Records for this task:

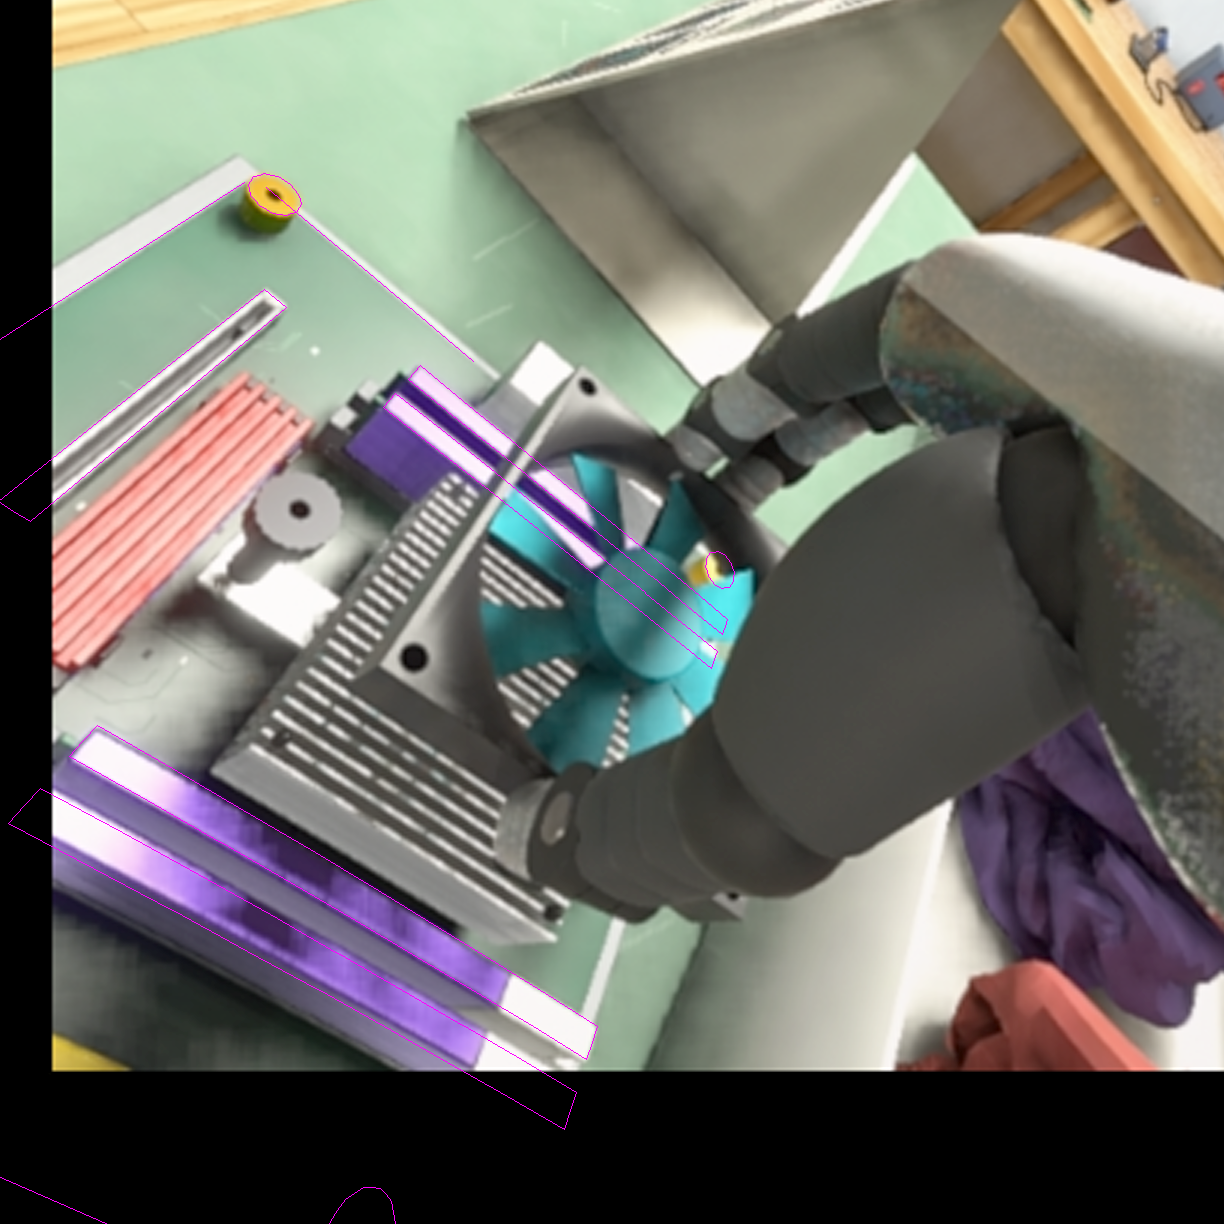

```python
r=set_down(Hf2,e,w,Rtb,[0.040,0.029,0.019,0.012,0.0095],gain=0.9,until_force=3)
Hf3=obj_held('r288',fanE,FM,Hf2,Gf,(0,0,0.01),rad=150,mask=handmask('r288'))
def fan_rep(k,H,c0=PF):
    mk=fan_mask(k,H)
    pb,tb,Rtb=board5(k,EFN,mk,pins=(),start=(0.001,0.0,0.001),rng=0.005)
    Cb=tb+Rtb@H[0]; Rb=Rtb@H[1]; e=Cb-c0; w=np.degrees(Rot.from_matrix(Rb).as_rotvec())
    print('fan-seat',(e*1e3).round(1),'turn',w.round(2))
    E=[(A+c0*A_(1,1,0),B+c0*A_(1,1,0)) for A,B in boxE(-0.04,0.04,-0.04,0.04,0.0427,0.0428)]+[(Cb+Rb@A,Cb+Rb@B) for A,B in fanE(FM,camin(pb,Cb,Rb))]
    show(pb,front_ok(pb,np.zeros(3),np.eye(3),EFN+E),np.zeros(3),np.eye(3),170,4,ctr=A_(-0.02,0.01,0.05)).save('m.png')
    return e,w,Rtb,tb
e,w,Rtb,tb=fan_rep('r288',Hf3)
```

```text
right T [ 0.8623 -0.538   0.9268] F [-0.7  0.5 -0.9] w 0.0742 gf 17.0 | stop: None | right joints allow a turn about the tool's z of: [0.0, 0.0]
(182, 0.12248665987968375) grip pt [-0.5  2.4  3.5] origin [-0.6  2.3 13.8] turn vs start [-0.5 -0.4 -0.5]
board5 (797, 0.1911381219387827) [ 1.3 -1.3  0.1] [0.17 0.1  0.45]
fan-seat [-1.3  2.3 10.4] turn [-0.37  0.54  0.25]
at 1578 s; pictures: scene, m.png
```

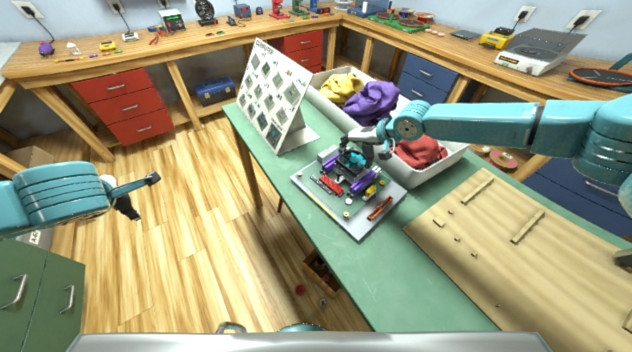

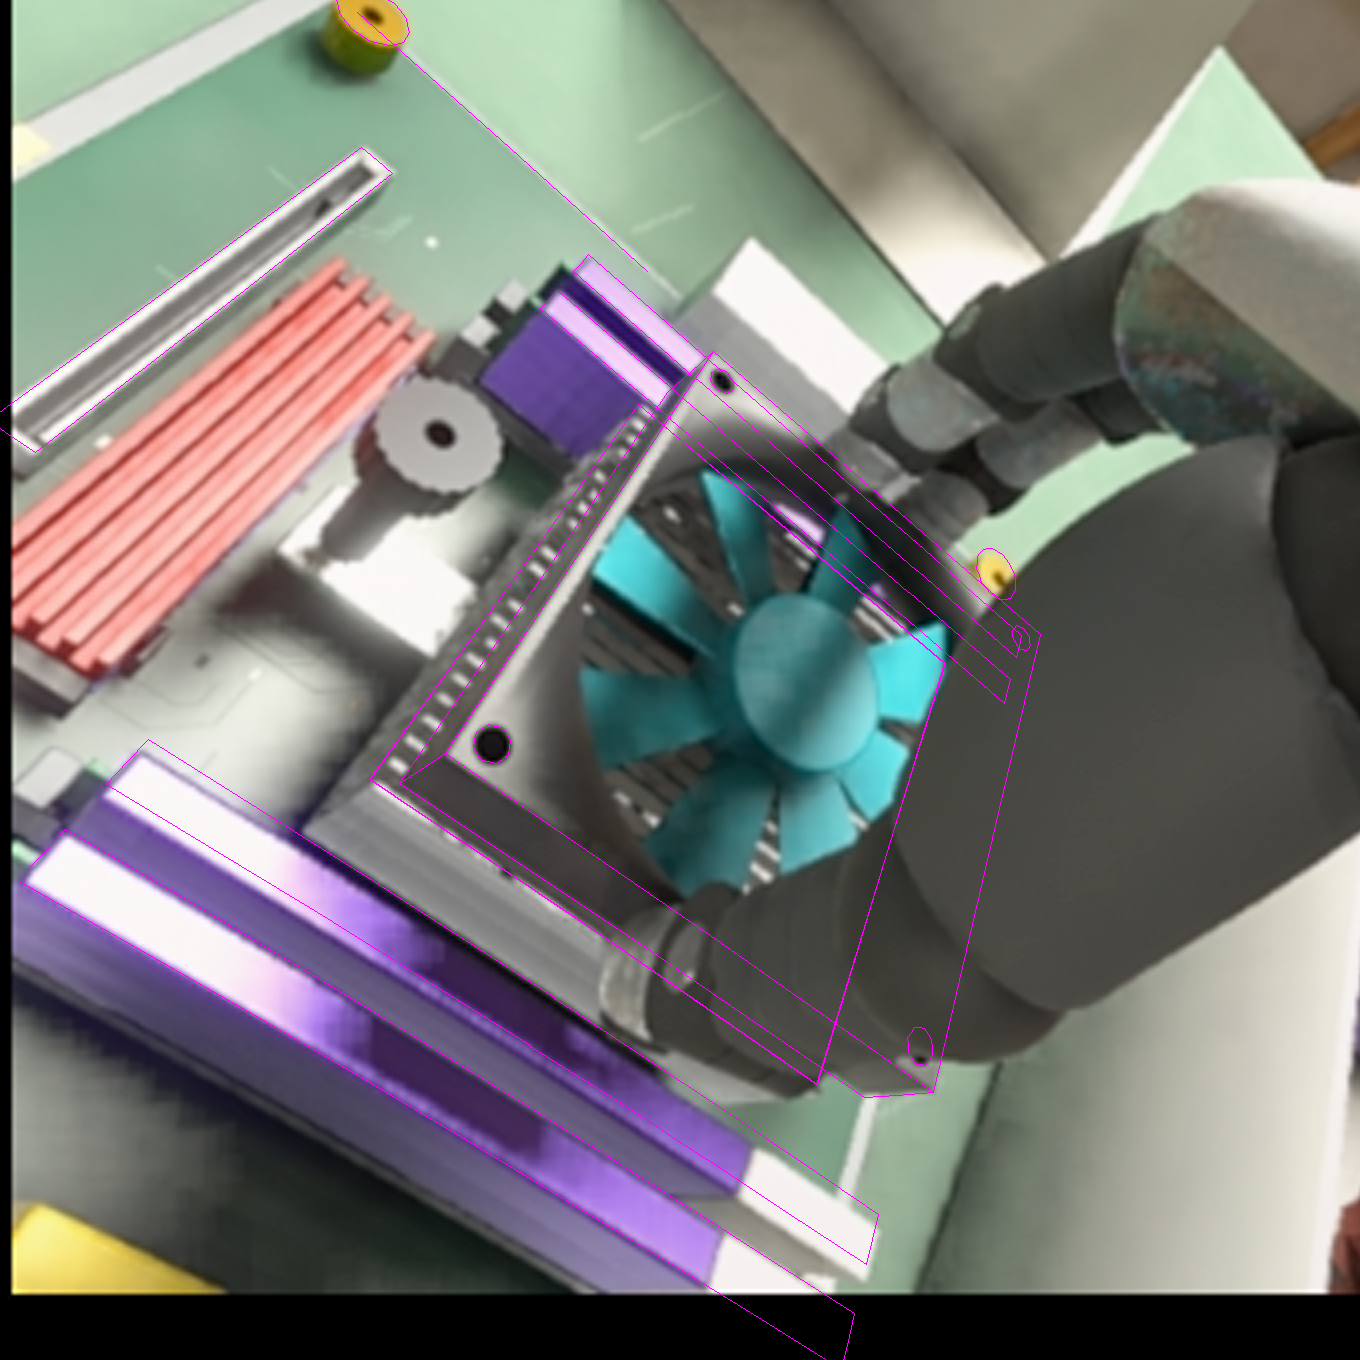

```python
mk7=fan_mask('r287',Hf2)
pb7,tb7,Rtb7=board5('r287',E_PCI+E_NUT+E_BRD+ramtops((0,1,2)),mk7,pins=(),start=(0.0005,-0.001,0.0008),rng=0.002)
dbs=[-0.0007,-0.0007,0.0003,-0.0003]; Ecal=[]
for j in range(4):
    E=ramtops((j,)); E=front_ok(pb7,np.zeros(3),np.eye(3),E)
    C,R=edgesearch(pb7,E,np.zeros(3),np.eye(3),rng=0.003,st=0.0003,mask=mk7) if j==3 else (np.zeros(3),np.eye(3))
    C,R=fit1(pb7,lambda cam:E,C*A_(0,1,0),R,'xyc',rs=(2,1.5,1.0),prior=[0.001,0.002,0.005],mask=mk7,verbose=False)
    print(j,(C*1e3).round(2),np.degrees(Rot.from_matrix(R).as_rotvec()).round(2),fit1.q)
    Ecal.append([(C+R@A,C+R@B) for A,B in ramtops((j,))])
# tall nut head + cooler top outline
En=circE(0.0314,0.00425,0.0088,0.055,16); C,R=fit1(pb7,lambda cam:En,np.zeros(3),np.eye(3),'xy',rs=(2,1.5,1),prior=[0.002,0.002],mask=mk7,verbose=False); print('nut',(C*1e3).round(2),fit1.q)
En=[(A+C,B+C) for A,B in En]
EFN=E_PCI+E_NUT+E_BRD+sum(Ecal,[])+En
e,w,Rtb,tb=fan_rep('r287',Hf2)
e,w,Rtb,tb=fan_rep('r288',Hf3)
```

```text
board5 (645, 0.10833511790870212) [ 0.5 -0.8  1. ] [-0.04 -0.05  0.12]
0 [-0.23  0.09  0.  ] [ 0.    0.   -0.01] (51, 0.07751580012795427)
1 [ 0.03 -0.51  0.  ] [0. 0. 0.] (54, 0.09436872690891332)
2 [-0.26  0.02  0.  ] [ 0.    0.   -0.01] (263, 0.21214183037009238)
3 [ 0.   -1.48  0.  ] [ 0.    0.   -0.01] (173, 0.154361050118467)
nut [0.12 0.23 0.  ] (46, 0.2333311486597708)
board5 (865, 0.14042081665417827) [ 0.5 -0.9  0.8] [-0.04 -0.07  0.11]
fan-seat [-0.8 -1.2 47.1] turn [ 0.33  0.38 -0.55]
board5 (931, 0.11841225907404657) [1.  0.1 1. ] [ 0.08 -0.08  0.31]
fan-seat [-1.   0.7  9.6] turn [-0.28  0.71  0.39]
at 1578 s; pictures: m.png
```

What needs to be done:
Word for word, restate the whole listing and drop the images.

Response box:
```python
r=set_down(Hf2,e,w,Rtb,[0.040,0.029,0.019,0.012,0.0095],gain=0.9,until_force=3)
Hf3=obj_held('r288',fanE,FM,Hf2,Gf,(0,0,0.01),rad=150,mask=handmask('r288'))
def fan_rep(k,H,c0=PF):
    mk=fan_mask(k,H)
    pb,tb,Rtb=board5(k,EFN,mk,pins=(),start=(0.001,0.0,0.001),rng=0.005)
    Cb=tb+Rtb@H[0]; Rb=Rtb@H[1]; e=Cb-c0; w=np.degrees(Rot.from_matrix(Rb).as_rotvec())
    print('fan-seat',(e*1e3).round(1),'turn',w.round(2))
    E=[(A+c0*A_(1,1,0),B+c0*A_(1,1,0)) for A,B in boxE(-0.04,0.04,-0.04,0.04,0.0427,0.0428)]+[(Cb+Rb@A,Cb+Rb@B) for A,B in fanE(FM,camin(pb,Cb,Rb))]
    show(pb,front_ok(pb,np.zeros(3),np.eye(3),EFN+E),np.zeros(3),np.eye(3),170,4,ctr=A_(-0.02,0.01,0.05)).save('m.png')
    return e,w,Rtb,tb
e,w,Rtb,tb=fan_rep('r288',Hf3)
```

```text
right T [ 0.8623 -0.538   0.9268] F [-0.7  0.5 -0.9] w 0.0742 gf 17.0 | stop: None | right joints allow a turn about the tool's z of: [0.0, 0.0]
(182, 0.12248665987968375) grip pt [-0.5  2.4  3.5] origin [-0.6  2.3 13.8] turn vs start [-0.5 -0.4 -0.5]
board5 (797, 0.1911381219387827) [ 1.3 -1.3  0.1] [0.17 0.1  0.45]
fan-seat [-1.3  2.3 10.4] turn [-0.37  0.54  0.25]
at 1578 s; pictures: scene, m.png
```



```python
mk7=fan_mask('r287',Hf2)
pb7,tb7,Rtb7=board5('r287',E_PCI+E_NUT+E_BRD+ramtops((0,1,2)),mk7,pins=(),start=(0.0005,-0.001,0.0008),rng=0.002)
dbs=[-0.0007,-0.0007,0.0003,-0.0003]; Ecal=[]
for j in range(4):
    E=ramtops((j,)); E=front_ok(pb7,np.zeros(3),np.eye(3),E)
    C,R=edgesearch(pb7,E,np.zeros(3),np.eye(3),rng=0.003,st=0.0003,mask=mk7) if j==3 else (np.zeros(3),np.eye(3))
    C,R=fit1(pb7,lambda cam:E,C*A_(0,1,0),R,'xyc',rs=(2,1.5,1.0),prior=[0.001,0.002,0.005],mask=mk7,verbose=False)
    print(j,(C*1e3).round(2),np.degrees(Rot.from_matrix(R).as_rotvec()).round(2),fit1.q)
    Ecal.append([(C+R@A,C+R@B) for A,B in ramtops((j,))])
# tall nut head + cooler top outline
En=circE(0.0314,0.00425,0.0088,0.055,16); C,R=fit1(pb7,lambda cam:En,np.zeros(3),np.eye(3),'xy',rs=(2,1.5,1),prior=[0.002,0.002],mask=mk7,verbose=False); print('nut',(C*1e3).round(2),fit1.q)
En=[(A+C,B+C) for A,B in En]
EFN=E_PCI+E_NUT+E_BRD+sum(Ecal,[])+En
e,w,Rtb,tb=fan_rep('r287',Hf2)
e,w,Rtb,tb=fan_rep('r288',Hf3)
```

```text
board5 (645, 0.10833511790870212) [ 0.5 -0.8  1. ] [-0.04 -0.05  0.12]
0 [-0.23  0.09  0.  ] [ 0.    0.   -0.01] (51, 0.07751580012795427)
1 [ 0.03 -0.51  0.  ] [0. 0. 0.] (54, 0.09436872690891332)
2 [-0.26  0.02  0.  ] [ 0.    0.   -0.01] (263, 0.21214183037009238)
3 [ 0.   -1.48  0.  ] [ 0.    0.   -0.01] (173, 0.154361050118467)
nut [0.12 0.23 0.  ] (46, 0.2333311486597708)
board5 (865, 0.14042081665417827) [ 0.5 -0.9  0.8] [-0.04 -0.07  0.11]
fan-seat [-0.8 -1.2 47.1] turn [ 0.33  0.38 -0.55]
board5 (931, 0.11841225907404657) [1.  0.1 1. ] [ 0.08 -0.08  0.31]
fan-seat [-1.   0.7  9.6] turn [-0.28  0.71  0.39]
at 1578 s; pictures: m.png
```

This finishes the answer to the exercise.